Впереди свистят крыльями чайки, они белоснежны и гортанны. Их тысячи, они носятся легким перовым облаком, жадно кидаются вниз, что-то рвут клювами, снова взмывают и плюхаются на воду, качаясь на волнах, как неживые. Сладковатая вонь сводит скулы. Чайки взлетают, открывая на песке темное, кровавое. Это кит.

У каждого места земного шара есть что-то свое, предельно обычное для него, заветное, чего нет и не может быть в других местах. Африка  это львы, Соединенные Штаты  Ниагара, Греция  Акрополь.

Проделав десять тысяч километров, мы ступили На самый восточный краешек северного полушария, на землю Чукотки, и не почувствовали этого. И только тут, увидев берег, усеянный останками китов, такой театрально-необычный, вдруг ощутили головокружение. Земля медленно отсчитывала меридианы: часовой пояс Красноярска, потом Иркутск, граница полушарий, еще, еще дальше. Ох, как чувствуются теперь все десять тысяч километров, лежащие за спиной!

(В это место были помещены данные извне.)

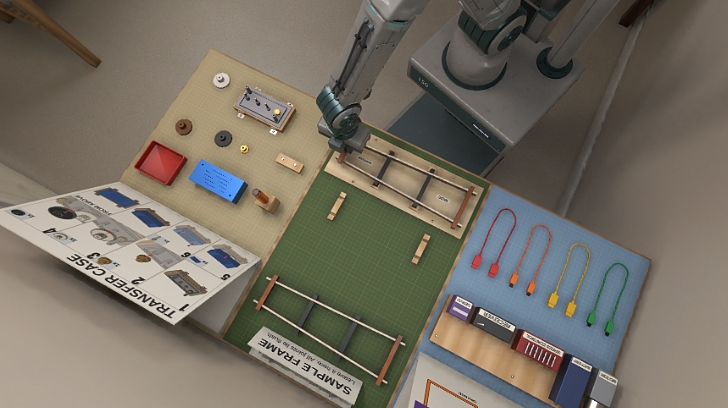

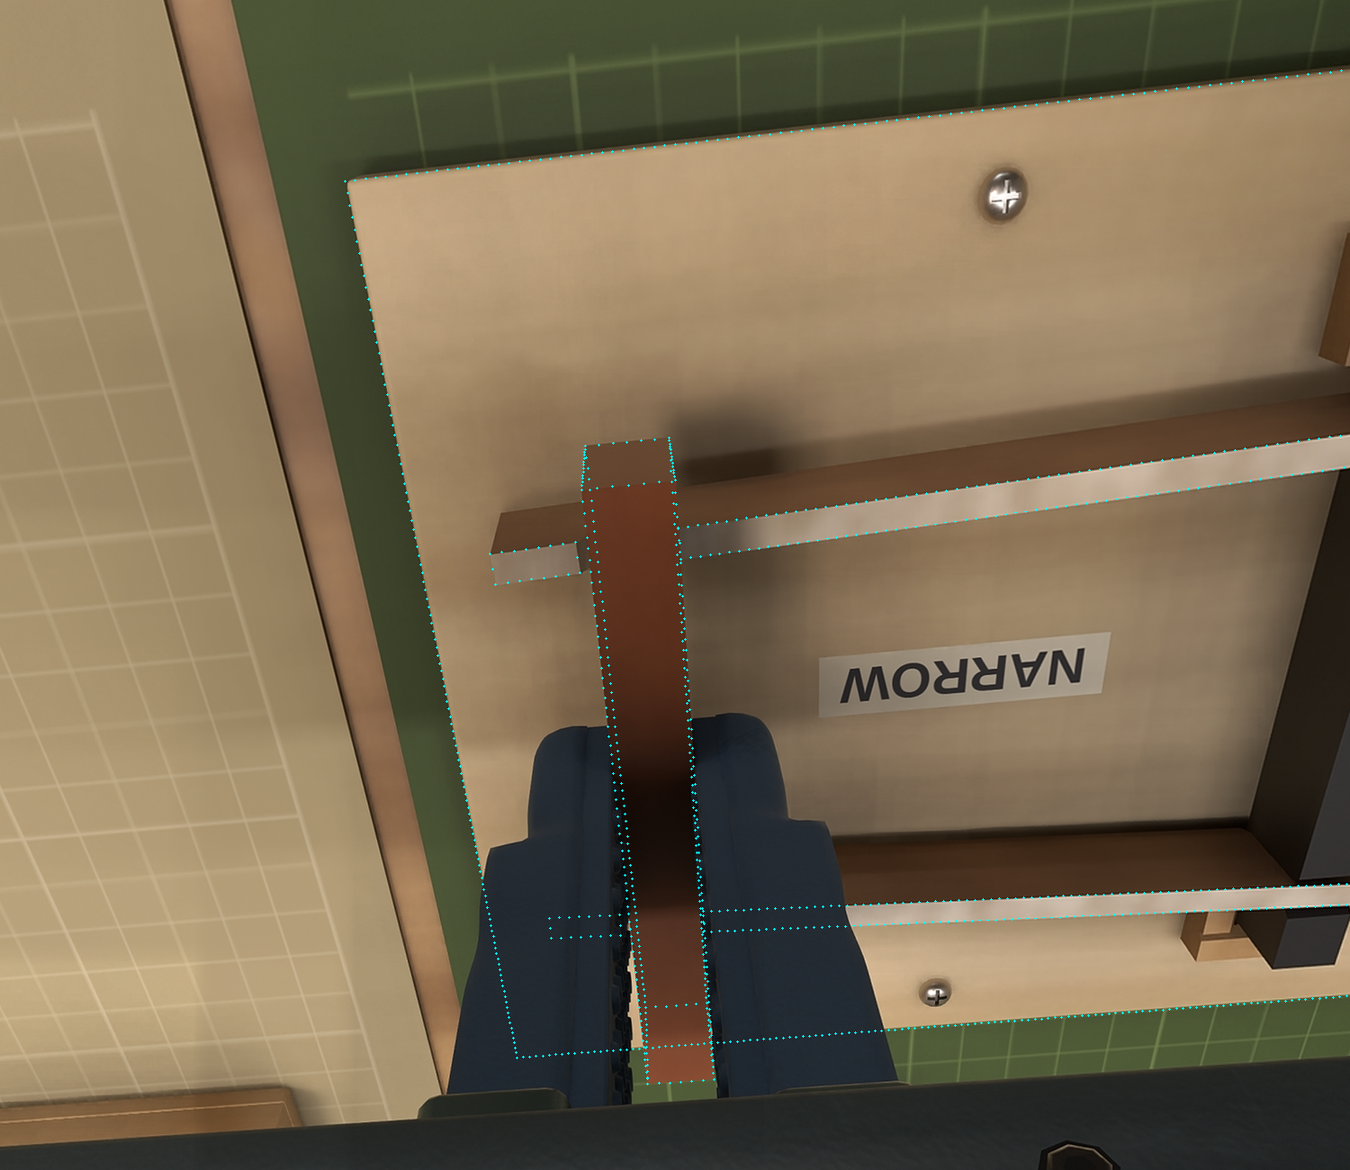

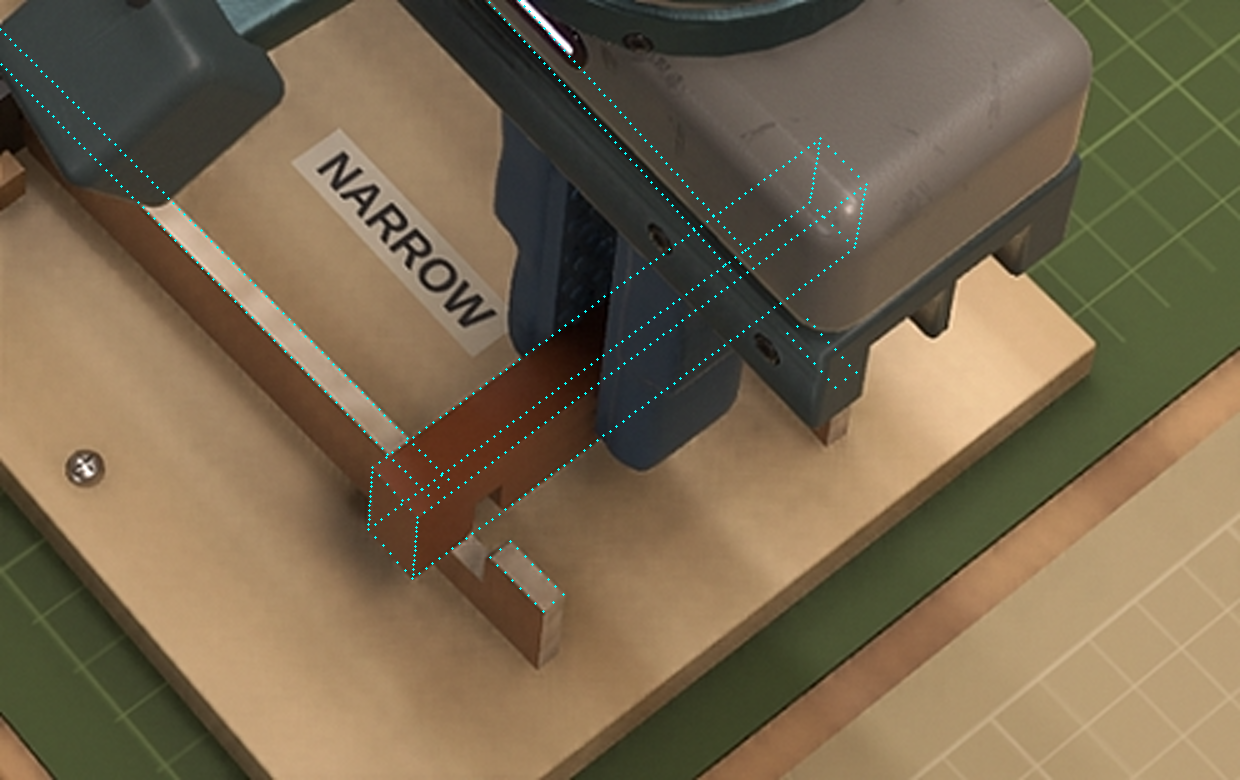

Мы шагаем вдоль исполинского тела, дурея от запаха дымящихся внутренностей, сплевывая кислую слюну. Мягкий, кровавый мешок  сердце кита. И еще у кита есть язык. Трудно представить: у кита  и язык! Облизывающийся кит. А язык вот он  килограммов на триста-четыреста. Небось, трудно быть молчаливым при таком языке. Раздельщики-чукчи чавкают резиновыми сапогами, поднятыми до бедра. В руках у них лопатки, вернее, закругленные ножи с длинными черенками. Лезвия остры, как бритва. Шкура кита пластается ими легко, как масло. Сначала снимают жир. Он лежит тяжелыми брусками на берегу  точь-в-точь куски исполинской тыквы, оранжево-желтые и упругие. Белые чайки разгуливают по оранжевым брускам, вызывающе посматривая в море. Коричневые раздельщики отхватывают очередной кусок кита, цепляют его железным крюком и волокут в общую кучу. Потом режут печень и мясо. Чайки ревут от радости.

Маленький чукчонок сидит у кита на хвосте и смачно чавкает. Оказывается, перочинным ножиком он отрезает маленькие кусочки китовой кожи и сосет их, как свиные шкварки. Я тоже сажусь на хвост, он гладкий и упругий, как резина. И плавники точно такие же  гладкие и пружинистые. Мальчонка протягивает ножик  мол, нате, жуйте кита. Спасибо, но мы уж лучше будем есть его потом, в котлетах. Чукчонок улыбается настороженно: отношение к киту разделило нас. Мы по-разному смотрим на жизнь. Мама и папа этого пацана не раз участвовали в весеннем празднике кита, когда тут же, на берегу, до последнего кусочка съедали первого добытого «рэу»  оставался скелет да кишки.